"Dai ao Senhor, ó filhos dos poderosos, dai ao Senhor glória e força." -( Salmos, 29: 1 )-
Amados irmãos, bom dia!
"No Senhor está toda a graça e salvação, n'Ele encontramos o amor e o perdão."
Padre. — A religião ensina tudo isso; até agora foi suficiente; qual é hoje a necessidade de uma nova doutrina?
A. K. — Se a religião ensina o bastante, por que há tantos incrédulos, religiosamente falando? Ela prega, é verdade; ela nos manda crer, mas há muita gente que não crê por simples afirmação. O Espiritismo prova e faz ver o que a religião ensina em teoria. Além disso, donde vêm essas provas? Da manifestação dos Espíritos. Ora, é provável que os Espíritos só se manifestem com o consentimento de Deus; se, pois, Deus em sua misericórdia envia aos homens esse socorro para afastá-los da incredulidade, é uma impiedade repeli-lo.
Padre. — Não podeis, entretanto, contestar que o Espiritismo não está, em todos os pontos, de acordo com a religião.

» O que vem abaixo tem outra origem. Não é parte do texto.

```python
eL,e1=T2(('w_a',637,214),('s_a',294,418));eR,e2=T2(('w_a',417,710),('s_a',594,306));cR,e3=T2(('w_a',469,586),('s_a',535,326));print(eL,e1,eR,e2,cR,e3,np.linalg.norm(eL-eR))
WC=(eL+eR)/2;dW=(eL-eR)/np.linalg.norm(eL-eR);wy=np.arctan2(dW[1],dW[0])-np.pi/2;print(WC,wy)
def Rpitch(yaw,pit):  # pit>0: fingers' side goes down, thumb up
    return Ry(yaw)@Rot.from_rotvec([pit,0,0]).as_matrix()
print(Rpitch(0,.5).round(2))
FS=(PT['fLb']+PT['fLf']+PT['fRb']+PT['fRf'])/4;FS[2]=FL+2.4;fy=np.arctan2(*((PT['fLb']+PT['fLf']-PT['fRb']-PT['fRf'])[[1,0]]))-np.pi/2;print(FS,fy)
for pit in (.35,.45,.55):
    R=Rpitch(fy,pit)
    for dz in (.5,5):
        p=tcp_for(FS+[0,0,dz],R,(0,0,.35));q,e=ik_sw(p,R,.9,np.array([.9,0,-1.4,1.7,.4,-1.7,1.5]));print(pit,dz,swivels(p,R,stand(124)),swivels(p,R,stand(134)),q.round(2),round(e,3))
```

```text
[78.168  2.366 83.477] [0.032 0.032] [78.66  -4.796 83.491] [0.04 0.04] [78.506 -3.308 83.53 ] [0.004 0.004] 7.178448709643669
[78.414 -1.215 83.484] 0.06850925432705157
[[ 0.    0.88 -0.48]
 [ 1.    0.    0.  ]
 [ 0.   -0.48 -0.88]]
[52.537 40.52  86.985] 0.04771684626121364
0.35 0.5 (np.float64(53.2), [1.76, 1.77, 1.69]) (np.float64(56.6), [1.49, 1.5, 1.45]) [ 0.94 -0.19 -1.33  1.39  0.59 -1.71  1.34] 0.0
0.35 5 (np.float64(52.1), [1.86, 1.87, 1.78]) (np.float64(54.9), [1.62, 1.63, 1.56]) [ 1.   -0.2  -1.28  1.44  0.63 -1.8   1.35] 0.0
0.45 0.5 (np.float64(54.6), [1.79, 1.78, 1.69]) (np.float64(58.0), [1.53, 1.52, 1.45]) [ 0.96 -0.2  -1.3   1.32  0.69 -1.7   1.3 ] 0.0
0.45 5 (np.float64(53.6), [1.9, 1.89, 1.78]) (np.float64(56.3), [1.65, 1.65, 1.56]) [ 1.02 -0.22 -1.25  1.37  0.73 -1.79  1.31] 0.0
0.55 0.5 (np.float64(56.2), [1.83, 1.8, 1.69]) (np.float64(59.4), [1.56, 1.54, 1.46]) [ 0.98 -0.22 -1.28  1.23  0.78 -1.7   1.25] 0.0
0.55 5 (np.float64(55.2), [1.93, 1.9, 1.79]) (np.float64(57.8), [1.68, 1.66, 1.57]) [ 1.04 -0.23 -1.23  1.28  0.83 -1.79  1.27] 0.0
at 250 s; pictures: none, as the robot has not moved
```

A. K. — Ora, senhor abade, todas as religiões dirão a mesma coisa: os protestantes, os judeus, os muçulmanos, tanto quanto os católicos. Se o Espiritismo negasse a existência de Deus, da alma, da sua individualidade e imortalidade, das penas e recompensas futuras, do livre-arbítrio do homem; se ele ensinasse que cada um só deve viver para si, não pensar senão em si, não só seria contrário à religião católica, como a todas as religiões do mundo; ele seria ainda a negação de todas as leis morais, base das sociedades humanas. Longe disso: os Espíritos proclamam um Deus único, soberanamente justo e bom; eles dizem que o homem é livre e responsável por seus atos, recompensado ou punido pelo bem ou pelo mal que houver feito; colocam acima de todas as virtudes a caridade evangélica e a seguinte regra sublime ensinada pelo Cristo: fazer aos outros como queremos que nos seja feito.
Não são estes os fundamentos da religião?
Essa certeza do futuro, de se ir encontrar aqueles a quem se amou, não será uma consolação? Essa grandiosidade da vida espiritual, que é a nossa essência, comparada às mesquinhas preocupações da vida terrena, não será própria a elevar a nossa alma e a fortalecer-nos na prática do bem?
Padre. — Concordo que, nas questões gerais, o Espiritismo é conforme às grandes verdades do Cristianismo; dar-se-á, porém, o mesmo em relação aos dogmas?
Não contradiz ele alguns princípios que a Igreja nos ensina?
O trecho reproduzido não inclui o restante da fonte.